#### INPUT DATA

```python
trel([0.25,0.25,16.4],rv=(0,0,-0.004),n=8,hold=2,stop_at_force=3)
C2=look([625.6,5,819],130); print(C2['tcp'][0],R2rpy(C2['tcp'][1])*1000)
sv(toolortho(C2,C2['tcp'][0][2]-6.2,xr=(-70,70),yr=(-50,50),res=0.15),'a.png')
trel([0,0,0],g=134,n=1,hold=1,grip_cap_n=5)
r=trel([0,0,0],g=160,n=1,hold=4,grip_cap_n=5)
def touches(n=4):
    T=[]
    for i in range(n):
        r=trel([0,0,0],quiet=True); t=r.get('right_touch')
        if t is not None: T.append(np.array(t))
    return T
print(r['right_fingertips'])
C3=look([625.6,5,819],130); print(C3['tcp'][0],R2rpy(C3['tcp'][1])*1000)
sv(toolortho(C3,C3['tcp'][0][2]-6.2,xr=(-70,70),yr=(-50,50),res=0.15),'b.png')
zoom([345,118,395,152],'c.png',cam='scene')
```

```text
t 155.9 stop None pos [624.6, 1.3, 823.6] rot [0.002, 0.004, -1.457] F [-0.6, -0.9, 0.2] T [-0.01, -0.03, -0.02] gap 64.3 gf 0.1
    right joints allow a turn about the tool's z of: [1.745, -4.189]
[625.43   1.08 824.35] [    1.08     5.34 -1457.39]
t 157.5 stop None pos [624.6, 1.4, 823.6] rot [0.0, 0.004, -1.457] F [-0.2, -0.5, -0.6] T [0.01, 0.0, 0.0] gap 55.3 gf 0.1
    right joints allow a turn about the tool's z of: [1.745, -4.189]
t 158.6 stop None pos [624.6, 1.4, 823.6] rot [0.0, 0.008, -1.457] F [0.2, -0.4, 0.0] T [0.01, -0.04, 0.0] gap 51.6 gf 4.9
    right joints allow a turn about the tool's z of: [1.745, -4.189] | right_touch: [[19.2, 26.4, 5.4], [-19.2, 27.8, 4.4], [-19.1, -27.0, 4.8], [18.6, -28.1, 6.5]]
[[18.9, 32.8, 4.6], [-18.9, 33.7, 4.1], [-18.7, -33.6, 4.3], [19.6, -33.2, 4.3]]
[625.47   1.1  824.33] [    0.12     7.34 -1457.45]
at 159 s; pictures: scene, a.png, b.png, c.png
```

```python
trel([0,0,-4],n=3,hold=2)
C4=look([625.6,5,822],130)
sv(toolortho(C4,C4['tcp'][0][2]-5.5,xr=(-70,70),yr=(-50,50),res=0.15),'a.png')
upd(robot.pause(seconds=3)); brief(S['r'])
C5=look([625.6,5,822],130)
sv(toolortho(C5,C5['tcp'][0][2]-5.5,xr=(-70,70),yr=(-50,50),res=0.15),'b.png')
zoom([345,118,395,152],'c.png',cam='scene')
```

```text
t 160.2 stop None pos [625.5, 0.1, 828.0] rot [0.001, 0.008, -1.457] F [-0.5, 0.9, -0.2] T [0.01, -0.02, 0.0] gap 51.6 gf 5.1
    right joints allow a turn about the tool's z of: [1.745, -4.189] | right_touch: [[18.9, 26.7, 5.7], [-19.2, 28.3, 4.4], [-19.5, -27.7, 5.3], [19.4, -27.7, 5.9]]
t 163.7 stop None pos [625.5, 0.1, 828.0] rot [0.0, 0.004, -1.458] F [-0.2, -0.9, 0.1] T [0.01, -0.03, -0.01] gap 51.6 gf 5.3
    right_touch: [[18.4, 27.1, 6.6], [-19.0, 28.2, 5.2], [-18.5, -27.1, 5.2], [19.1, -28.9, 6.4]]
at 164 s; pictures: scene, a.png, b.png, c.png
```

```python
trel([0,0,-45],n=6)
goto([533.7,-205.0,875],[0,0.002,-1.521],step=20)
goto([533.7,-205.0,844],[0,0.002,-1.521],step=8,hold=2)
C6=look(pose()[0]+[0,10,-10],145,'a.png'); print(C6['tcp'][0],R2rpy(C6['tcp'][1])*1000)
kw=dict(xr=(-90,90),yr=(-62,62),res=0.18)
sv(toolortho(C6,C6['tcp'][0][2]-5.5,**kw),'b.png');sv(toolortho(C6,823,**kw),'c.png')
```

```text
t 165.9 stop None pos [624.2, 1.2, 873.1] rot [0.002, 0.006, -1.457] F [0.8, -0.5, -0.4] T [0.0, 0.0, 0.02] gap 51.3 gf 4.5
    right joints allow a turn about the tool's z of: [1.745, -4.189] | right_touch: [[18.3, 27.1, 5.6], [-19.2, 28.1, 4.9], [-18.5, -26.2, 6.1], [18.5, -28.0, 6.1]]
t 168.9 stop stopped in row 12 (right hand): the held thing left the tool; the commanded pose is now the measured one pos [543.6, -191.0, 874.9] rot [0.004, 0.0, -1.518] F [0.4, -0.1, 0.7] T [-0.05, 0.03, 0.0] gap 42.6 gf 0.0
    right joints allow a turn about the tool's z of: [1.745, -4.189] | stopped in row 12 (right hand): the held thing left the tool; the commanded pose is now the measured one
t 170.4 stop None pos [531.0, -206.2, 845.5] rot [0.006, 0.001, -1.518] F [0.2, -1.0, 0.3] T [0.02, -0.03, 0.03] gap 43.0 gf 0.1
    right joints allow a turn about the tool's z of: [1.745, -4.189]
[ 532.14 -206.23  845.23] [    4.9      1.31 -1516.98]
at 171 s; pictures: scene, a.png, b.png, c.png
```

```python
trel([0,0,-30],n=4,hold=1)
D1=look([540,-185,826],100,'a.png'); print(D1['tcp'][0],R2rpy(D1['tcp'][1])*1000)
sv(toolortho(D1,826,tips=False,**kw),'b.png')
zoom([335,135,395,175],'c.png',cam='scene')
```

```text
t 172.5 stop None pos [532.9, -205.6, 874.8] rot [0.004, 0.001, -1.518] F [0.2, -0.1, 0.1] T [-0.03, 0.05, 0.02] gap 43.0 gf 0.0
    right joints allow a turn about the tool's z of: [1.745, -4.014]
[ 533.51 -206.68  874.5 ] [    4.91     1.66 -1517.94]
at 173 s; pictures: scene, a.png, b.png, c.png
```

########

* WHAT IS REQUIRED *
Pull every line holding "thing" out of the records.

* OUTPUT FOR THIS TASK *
t 168.9 stop stopped in row 12 (right hand): the held thing left the tool; the commanded pose is now the measured one pos [543.6, -191.0, 874.9] rot [0.004, 0.0, -1.518] F [0.4, -0.1, 0.7] T [-0.05, 0.03, 0.0] gap 42.6 gf 0.0
    right joints allow a turn about the tool's z of: [1.745, -4.189] | stopped in row 12 (right hand): the held thing left the tool; the commanded pose is now the measured one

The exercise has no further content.